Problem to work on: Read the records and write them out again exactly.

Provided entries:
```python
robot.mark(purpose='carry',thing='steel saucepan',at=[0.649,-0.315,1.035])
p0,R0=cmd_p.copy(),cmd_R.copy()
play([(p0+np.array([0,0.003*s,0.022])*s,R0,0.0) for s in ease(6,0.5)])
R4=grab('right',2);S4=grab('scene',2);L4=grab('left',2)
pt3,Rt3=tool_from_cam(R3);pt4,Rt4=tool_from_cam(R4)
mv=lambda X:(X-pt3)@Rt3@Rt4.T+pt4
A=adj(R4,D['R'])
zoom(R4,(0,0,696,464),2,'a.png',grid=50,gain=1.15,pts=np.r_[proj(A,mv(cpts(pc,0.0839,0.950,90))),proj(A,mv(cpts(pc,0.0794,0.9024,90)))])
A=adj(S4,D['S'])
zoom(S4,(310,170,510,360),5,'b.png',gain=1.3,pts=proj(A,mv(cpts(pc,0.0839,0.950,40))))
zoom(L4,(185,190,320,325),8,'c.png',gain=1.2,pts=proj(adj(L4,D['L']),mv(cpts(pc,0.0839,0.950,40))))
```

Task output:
```python
robot.mark(purpose='carry',thing='steel saucepan',at=[0.649,-0.315,1.035])
p0,R0=cmd_p.copy(),cmd_R.copy()
play([(p0+np.array([0,0.003*s,0.022])*s,R0,0.0) for s in ease(6,0.5)])
R4=grab('right',2);S4=grab('scene',2);L4=grab('left',2)
pt3,Rt3=tool_from_cam(R3);pt4,Rt4=tool_from_cam(R4)
mv=lambda X:(X-pt3)@Rt3@Rt4.T+pt4
A=adj(R4,D['R'])
zoom(R4,(0,0,696,464),2,'a.png',grid=50,gain=1.15,pts=np.r_[proj(A,mv(cpts(pc,0.0839,0.950,90))),proj(A,mv(cpts(pc,0.0794,0.9024,90)))])
A=adj(S4,D['S'])
zoom(S4,(310,170,510,360),5,'b.png',gain=1.3,pts=proj(A,mv(cpts(pc,0.0839,0.950,40))))
zoom(L4,(185,190,320,325),8,'c.png',gain=1.2,pts=proj(adj(L4,D['L']),mv(cpts(pc,0.0839,0.950,40))))
```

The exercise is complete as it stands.